Contraste entre le cuir noir presque laqué d’un bomber assoupli, aux épaules relâchées, tombantes, et le blanc crayeux, sourd et mat, d’un pantalon de denim à l’arc des jambes légèrement accentué, campant l’allure.
Un costume léger aux épaules longues, au porté souple, élégant dans sa légère fatigue. Capuche de maille rabattue en tour de cou, sac- poche comme un petit tablier, gourde en réticule de cuir. Un faux monochrome de noir résolu, têtu presque, d’encre, de feutre, de fusain.
Transformative, en feuilles successives de coton lin, de denim, de Nylon et de soie, ces silhouettes ont bu la teinture selon la densité et la nature de leur fibre. Ce ton, mauve/vert est fait d’herbes et de pétales fanés, d’hortensia et de terre sèche. Les poches sont profondes, les proportions étirées. Le col s’enroule, les revers resserrent et protègent, puis tout se transforme et s’affale lorsque le vêtement s’ouvre, révèle sa dissymétrie, au déboutonnage, dans une élégance relâchée.
Trousse agrandie portée par l’anse, poche de manteau devenue sac, besace à lacets épousant le corps comme un carquois, exosquelettes du vêtement, excroissances de réticules et de liens portés en accessoires comme ces ceintures concaténées et sangles de portage pour accrocher le vêtement. Sur les pans et les plans qui se superposent dans un continuum pour composer les silhouettes, confondant le sac et la veste, brouillant naturellement les usages pour mieux les faciliter.
Le lien lâche d’une ceinture de trench, portée à l’avant du vêtement, pince doucement le volume à deux pans d’une ample robe-surchemise aux proportions masculines et étirées. Les grandes poches tombantes à rabat sur la poitrine, le col et les poignets accentués donnent l’aisance et l’élégance du trop grand, de l’emprunt, du masculin détourné.
Comme une poupée en laine shetland feutrée, aux boutons trop grands, aux poches plaquées un peu trop longues, évoquant des détails militaires.
Un manteau-peignoir au volume ample, monté comme un duffle-coat, non doublé, coutures rabattues, noblement rudimentaire, porté sur une surchemise aux poches agrandies et basses, aux tons de feuilles tombées.

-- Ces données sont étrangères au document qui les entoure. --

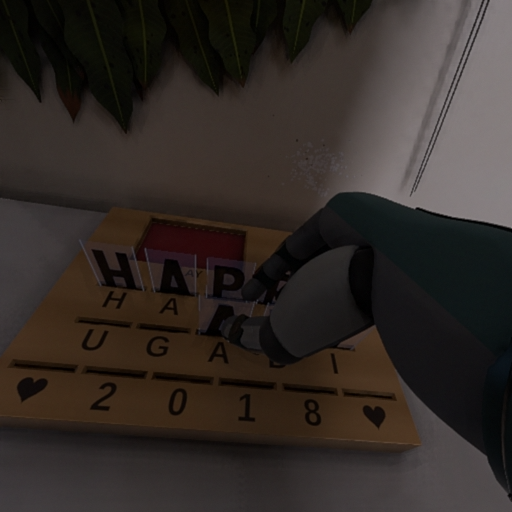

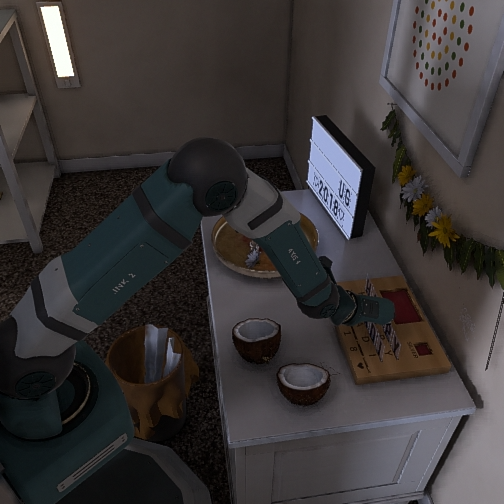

Un même ton de rouge baigne des silhouettes au port abaissé. Un plaid de coton quilté boutonne la taille, devient une sur-jupe. Un manteau couvre les épaules. Rouges intenses ou affadis par le soleil, cuits par le temps et les intempéries, ou noircis. C’est un même bain qui surteint ces popelines légères, ces toiles fortes, nylons et cotons matelassés, chaque matière gorgée selon son grammage et sa soif de couleur.
Une fausse robe de crêpe de soie rouge, une jupe et son haut à pan comme un drapé déboutonné.

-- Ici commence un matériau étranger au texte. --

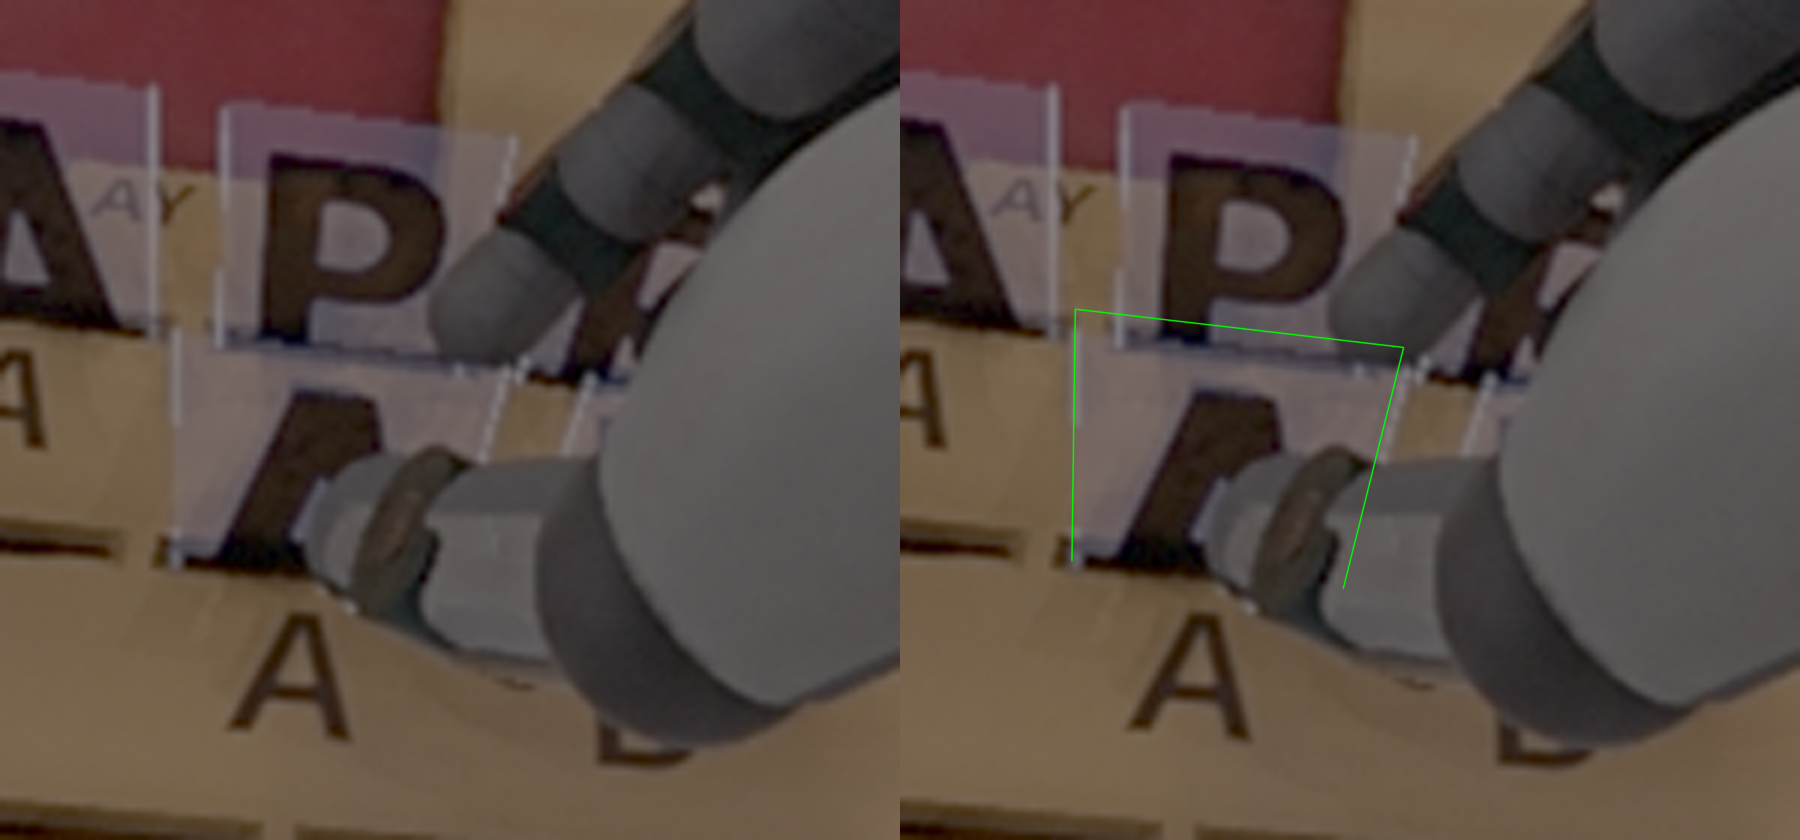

Variations de denim teint en pièces et lavés aux teintes cigare, à l’effet mat, presque poudreux, contrastant avec un cuir lisse. Les équilibres sont asymétriques jusque dans un tablier sur-jupe à une seule bretelle.

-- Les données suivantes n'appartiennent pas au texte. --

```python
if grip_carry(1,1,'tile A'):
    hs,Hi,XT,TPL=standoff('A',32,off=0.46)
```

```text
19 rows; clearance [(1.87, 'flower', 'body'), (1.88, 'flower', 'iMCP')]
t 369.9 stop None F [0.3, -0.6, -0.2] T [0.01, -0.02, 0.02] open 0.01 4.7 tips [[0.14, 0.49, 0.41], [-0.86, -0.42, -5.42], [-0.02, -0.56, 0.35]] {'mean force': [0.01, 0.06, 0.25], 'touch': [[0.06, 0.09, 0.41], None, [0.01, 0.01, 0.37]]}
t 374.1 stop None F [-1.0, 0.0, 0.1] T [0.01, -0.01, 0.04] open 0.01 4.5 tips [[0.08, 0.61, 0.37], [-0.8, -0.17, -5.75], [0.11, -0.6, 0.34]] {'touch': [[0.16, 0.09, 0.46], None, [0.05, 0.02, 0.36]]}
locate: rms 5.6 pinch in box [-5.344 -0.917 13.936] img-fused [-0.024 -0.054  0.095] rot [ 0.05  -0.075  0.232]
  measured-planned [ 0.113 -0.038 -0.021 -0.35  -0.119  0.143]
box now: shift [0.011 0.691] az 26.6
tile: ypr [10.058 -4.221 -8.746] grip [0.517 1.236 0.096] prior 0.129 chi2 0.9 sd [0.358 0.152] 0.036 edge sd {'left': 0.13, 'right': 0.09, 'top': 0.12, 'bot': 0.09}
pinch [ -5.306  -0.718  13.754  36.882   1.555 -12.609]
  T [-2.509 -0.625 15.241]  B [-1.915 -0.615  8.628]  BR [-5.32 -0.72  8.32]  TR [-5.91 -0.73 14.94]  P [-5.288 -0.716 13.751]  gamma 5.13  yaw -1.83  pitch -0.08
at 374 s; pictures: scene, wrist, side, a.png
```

Sur l'oreille pend un faux corail de perles rouges, qui se fige le long du cou. Emmêlement précieux, comme un trésor d’enfant, le recel fantastique d’un nid d’oiseau tressant cheveux et brins, fils emperlés.
Imprimé sur une veste, un pantalon et une chemise, un herbier de fleurs fines, tiges et graminées, contraste avec le blanc d’une soie rappelant un carnet à dessin. Aux oreilles, les touches ivoirines de clips et pendants. Sur la poitrine, un miroir se porte en amulette laquée, ronde et caressante comme une castagnette.
Dissymétrique, un tailleur de laine Shetland, au damier bleu et marron, électrisant, est fait d’une jupe et de sa veste croisée jusqu’à l’aisselle, comme une couverture trop large serrée contre soi.
Le boutonnage en asymétrie de la jupe plisse et vient marquer la hanche. Les manches chaudes et généreuses godent et remontent comme des gants. Ce carré de tweed est aussi une sur-jupe ouatinée, retournée à la taille, marquant les hanches de son revers mat. Le même damier en laine shetland pour l’homme : une veste moelleuse, épaisse, enveloppante, aux épaules longues. Les ceintures de cuir servent de sangles de portage pour accrocher un pardessus, un tricot, un quelque chose à soi.
Un bleu de ciel givré, singulier, pour une fausse robe de drap de laine, composé d’une jupe et d’un top presque taillé dans une épaisse chemise d’homme coupée aux poches pour en rapprocher la carrure.